The PPO class inherits from ActorCritic and overrides only what's different:

class PPO(ActorCritic):
    '''PPO is ActorCritic with a clipped surrogate objective'''

    def init_algorithm_params(self):
        # Calls parent, then adds PPO-specific params
        util.set_attr(self, dict(
            minibatch_size=4,
            clip_eps_spec=None,
            normalize_v_targets=False,
            clip_vloss=False,
        ))
        # ... set from spec ...
        self.clip_eps_scheduler = policy_util.VarScheduler(self.clip_eps_spec)

    def init_nets(self, global_nets=None):
        super().init_nets(global_nets)
        # PPO needs old_net for ratio computation
        self.old_net = deepcopy(self.net)

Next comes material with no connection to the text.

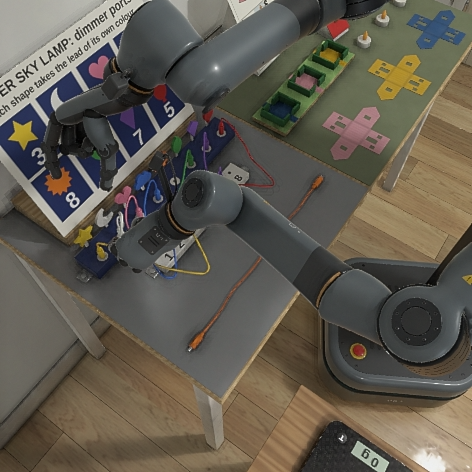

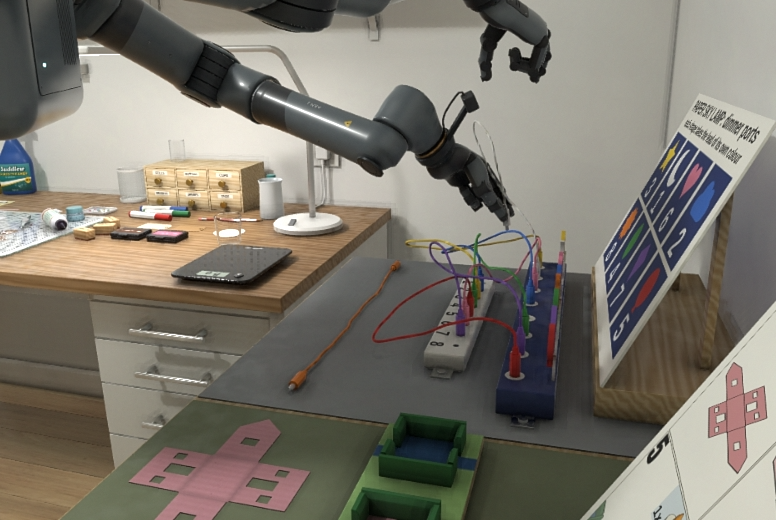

    def calc_policy_loss(self, batch, pdparams, advs):
        # The PPO clipped surrogate objective
        ratios = exp(log_probs - old_log_probs)
        sur_1 = ratios * advs
        sur_2 = clamp(ratios, 1-eps, 1+eps) * advs
        clip_loss = -min(sur_1, sur_2).mean()
        return clip_loss + entropy_penalty

    def train(self):
        # Minibatch training over multiple epochs
        self.old_net = copy(self.net)
        for epoch in range(training_epoch):
            for minibatch in split(batch, minibatch_size):
                # ... training step ...

Inheritance Benefits

Benefit	How PPO Demonstrates It
Code reuse	calc_v(), calc_advs_v_targets(), network initialization all inherited
Fewer bugs	Only ~280 lines to review vs thousands for a standalone implementation
Fair comparison	Differences between A2C and PPO are exactly the overridden methods
Easy extension	Adding PPO variants (e.g., with different clipping) requires minimal code

Method Override Summary

Method	ActorCritic	PPO Override
init_algorithm_params	Sets gamma, lam, entropy_coef	Adds clip_eps, minibatch_size, time_horizon
init_nets	Creates actor/critic networks	Adds old_net copy
calc_policy_loss	Policy gradient with entropy	Clipped surrogate objective
calc_val_loss	MSE loss	Optional CleanRL-style clipping
train	Single gradient step	Multi-epoch minibatch training

Full Class Hierarchy

Algorithm (base class)
 ├── SARSA
 │    └── VanillaDQN → DQNBase → DQN → DoubleDQN
 └── Reinforce
      └── ActorCritic (A2C with GAE/n-step)
           ├── PPO (adds clipped objective)
           └── SoftActorCritic (adds entropy regularization)

Each level adds only its distinguishing features, making the codebase:

• Readable: Understanding PPO requires reading ~280 lines, not thousands

• Testable: Test ActorCritic once, trust it works for PPO

• Comparable: Performance differences between algorithms are attributable to their actual differences

Running the Comparison

# Train ActorCritic
slm-lab run slm_lab/spec/benchmark/a2c/a2c_gae_cartpole.json a2c_gae_cartpole train

# Train PPO
slm-lab run slm_lab/spec/benchmark/ppo/ppo_cartpole.json ppo_cartpole train

Both use the same network architecture, memory, and environment setup—only the algorithm differs.